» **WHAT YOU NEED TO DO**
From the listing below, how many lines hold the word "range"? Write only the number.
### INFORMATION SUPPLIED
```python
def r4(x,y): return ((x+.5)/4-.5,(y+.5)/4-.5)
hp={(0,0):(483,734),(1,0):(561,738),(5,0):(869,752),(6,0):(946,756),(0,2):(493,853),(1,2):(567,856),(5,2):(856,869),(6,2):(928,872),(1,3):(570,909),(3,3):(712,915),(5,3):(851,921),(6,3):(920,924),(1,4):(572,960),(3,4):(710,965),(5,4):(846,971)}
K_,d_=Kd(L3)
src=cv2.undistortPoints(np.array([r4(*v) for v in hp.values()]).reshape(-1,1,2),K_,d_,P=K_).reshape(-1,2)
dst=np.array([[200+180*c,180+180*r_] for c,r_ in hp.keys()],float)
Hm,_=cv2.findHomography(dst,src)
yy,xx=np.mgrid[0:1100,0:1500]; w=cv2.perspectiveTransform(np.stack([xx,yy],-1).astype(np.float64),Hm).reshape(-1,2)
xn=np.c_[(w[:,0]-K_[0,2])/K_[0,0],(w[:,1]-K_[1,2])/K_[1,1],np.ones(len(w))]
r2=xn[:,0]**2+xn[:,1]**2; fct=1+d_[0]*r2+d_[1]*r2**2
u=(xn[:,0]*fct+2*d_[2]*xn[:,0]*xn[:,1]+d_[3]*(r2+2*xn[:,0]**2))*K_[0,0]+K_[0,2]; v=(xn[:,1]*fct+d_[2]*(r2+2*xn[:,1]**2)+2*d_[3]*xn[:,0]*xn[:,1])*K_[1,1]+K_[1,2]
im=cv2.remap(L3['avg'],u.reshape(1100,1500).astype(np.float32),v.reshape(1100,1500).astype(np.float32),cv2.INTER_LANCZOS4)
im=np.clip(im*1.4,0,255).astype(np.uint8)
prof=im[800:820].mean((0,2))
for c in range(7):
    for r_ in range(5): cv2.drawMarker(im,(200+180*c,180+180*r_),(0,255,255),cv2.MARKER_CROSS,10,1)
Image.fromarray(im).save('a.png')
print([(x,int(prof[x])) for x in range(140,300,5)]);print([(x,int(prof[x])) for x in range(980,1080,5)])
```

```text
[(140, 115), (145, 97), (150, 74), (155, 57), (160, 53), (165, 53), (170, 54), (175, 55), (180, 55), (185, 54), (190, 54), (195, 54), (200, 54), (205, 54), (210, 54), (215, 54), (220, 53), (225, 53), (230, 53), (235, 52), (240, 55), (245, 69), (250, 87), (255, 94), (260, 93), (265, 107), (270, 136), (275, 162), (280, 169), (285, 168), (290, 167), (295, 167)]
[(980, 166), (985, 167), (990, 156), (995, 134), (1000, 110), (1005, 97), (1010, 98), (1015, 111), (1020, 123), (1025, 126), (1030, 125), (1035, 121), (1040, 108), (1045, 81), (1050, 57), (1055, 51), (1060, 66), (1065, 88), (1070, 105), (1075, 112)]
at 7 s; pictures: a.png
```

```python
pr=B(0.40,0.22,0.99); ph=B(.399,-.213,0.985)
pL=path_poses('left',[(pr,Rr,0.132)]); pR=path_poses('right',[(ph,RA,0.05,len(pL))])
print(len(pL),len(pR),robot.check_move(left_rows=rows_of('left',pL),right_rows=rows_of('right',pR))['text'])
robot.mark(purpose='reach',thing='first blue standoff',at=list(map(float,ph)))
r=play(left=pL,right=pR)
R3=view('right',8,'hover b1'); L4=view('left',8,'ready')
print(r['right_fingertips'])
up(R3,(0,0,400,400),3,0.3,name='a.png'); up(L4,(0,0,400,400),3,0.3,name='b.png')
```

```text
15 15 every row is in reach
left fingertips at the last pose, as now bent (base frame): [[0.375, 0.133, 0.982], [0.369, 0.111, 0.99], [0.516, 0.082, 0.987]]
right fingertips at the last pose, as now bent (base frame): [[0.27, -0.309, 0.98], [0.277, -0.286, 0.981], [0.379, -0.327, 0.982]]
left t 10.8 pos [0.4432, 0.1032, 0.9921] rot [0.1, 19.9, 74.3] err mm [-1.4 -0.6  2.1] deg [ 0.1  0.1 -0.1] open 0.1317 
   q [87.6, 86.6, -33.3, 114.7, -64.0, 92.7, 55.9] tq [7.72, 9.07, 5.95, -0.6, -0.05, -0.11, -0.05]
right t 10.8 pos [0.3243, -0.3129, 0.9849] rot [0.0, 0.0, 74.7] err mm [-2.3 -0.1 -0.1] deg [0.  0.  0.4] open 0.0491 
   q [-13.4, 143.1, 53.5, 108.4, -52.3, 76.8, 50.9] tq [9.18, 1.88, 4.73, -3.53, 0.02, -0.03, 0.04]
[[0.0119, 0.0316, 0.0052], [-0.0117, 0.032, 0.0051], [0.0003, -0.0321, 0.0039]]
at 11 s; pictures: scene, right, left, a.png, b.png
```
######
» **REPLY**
3